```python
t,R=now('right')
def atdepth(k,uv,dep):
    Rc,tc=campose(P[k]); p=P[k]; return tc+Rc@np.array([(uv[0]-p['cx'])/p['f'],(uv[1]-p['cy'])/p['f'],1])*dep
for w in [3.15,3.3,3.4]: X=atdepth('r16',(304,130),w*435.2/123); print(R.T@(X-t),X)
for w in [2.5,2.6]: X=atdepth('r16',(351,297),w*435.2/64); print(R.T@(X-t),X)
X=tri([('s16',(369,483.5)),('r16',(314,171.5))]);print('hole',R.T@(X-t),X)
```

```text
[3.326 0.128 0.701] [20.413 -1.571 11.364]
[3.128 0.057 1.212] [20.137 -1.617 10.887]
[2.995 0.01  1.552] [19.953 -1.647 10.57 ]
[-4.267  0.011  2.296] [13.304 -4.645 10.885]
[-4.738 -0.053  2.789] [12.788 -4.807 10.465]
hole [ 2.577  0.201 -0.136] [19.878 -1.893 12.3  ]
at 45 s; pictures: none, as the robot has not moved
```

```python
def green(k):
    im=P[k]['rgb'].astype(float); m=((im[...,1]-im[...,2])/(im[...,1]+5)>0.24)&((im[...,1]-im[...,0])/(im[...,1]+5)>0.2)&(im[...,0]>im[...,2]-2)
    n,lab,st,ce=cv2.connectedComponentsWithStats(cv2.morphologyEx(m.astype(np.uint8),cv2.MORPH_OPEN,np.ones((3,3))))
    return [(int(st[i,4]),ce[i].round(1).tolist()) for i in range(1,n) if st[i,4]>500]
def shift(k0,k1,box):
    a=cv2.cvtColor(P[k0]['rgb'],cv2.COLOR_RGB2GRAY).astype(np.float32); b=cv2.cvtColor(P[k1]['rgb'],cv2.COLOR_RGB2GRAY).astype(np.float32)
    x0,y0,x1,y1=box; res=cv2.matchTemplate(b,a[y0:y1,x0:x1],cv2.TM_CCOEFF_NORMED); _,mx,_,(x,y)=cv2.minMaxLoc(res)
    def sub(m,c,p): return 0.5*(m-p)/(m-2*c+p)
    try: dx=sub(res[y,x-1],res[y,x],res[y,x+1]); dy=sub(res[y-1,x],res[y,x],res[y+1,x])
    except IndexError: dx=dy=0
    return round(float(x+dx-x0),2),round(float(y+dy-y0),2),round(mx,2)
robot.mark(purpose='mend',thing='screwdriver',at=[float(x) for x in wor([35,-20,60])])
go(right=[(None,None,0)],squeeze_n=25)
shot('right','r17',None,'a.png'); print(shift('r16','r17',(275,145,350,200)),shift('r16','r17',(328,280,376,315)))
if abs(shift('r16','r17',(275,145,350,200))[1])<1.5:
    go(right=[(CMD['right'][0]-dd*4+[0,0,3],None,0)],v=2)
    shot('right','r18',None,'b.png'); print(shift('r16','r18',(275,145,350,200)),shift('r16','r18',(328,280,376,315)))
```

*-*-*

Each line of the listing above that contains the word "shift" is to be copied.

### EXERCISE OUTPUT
def shift(k0,k1,box):
shot('right','r17',None,'a.png'); print(shift('r16','r17',(275,145,350,200)),shift('r16','r17',(328,280,376,315)))
if abs(shift('r16','r17',(275,145,350,200))[1])<1.5:
    shot('right','r18',None,'b.png'); print(shift('r16','r18',(275,145,350,200)),shift('r16','r18',(328,280,376,315)))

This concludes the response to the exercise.